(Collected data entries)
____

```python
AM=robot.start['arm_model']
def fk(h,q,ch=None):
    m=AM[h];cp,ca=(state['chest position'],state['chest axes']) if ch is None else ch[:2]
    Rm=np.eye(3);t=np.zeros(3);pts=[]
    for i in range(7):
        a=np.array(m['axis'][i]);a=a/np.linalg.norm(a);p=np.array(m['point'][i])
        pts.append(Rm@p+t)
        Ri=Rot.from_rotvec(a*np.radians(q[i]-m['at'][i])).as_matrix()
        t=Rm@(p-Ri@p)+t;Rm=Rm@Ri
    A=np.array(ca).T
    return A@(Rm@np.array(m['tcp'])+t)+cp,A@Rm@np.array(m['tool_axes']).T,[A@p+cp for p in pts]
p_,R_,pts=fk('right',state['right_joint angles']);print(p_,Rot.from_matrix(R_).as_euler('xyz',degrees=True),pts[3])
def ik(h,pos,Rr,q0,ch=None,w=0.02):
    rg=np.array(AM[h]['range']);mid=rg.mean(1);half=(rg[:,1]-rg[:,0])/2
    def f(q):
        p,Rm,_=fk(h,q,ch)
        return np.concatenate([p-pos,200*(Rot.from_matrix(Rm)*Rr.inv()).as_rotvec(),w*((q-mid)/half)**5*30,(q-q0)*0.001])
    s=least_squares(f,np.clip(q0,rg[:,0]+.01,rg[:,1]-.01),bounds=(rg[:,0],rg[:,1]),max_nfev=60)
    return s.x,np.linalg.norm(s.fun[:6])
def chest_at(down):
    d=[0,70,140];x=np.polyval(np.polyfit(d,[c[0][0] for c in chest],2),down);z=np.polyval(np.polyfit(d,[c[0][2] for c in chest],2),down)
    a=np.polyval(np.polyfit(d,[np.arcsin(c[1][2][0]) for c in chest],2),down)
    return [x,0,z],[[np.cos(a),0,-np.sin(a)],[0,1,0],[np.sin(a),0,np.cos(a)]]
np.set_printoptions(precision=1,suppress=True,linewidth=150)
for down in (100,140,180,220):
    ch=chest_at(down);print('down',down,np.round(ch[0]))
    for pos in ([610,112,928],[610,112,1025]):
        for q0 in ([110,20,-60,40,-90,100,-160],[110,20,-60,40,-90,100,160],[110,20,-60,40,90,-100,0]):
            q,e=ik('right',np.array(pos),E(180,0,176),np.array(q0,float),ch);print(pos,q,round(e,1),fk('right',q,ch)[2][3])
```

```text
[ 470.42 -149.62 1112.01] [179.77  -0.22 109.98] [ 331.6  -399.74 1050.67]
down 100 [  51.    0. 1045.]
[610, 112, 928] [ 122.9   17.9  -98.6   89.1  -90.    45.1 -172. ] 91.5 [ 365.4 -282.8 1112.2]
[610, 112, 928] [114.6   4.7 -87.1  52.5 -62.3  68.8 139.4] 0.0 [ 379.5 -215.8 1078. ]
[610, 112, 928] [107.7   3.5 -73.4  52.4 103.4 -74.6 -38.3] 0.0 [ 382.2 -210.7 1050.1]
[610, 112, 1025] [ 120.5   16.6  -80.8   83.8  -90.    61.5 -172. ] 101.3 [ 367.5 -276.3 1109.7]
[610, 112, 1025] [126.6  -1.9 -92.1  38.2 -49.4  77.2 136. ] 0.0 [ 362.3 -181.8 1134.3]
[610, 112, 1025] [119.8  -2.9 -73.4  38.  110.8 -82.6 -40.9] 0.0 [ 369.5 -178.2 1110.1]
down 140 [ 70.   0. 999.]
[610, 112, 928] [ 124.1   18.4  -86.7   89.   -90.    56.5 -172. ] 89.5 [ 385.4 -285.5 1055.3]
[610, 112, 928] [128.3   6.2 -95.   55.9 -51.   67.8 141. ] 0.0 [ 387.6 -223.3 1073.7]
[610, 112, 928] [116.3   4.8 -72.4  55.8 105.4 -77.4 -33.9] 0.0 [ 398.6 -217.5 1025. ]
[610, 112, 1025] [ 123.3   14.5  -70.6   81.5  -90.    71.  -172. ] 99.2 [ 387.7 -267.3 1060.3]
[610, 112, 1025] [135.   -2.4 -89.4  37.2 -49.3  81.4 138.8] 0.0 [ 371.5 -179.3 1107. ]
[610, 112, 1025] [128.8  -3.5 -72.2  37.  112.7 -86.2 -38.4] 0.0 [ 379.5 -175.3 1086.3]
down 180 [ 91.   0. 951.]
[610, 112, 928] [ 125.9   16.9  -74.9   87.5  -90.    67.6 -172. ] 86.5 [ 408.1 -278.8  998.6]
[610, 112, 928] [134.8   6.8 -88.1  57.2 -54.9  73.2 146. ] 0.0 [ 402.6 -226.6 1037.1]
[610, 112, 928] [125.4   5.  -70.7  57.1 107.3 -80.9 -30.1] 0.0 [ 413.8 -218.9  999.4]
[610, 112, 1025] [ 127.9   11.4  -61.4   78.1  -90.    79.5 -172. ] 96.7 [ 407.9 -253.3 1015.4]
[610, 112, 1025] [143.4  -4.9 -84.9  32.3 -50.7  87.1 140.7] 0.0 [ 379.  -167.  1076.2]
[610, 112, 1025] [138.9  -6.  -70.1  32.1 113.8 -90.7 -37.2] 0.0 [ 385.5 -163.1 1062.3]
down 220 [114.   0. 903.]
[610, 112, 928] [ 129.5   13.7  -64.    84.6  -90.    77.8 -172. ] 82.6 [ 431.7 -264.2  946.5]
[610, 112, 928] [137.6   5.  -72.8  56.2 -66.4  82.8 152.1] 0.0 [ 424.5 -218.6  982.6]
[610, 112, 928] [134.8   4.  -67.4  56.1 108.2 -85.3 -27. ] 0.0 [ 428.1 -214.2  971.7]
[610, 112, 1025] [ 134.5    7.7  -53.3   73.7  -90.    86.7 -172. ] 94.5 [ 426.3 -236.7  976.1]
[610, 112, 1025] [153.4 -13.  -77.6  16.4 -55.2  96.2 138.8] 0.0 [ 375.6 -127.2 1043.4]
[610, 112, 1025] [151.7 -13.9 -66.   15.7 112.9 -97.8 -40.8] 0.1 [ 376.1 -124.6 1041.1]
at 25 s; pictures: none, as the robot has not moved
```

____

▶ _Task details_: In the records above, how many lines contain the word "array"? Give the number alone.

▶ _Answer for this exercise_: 5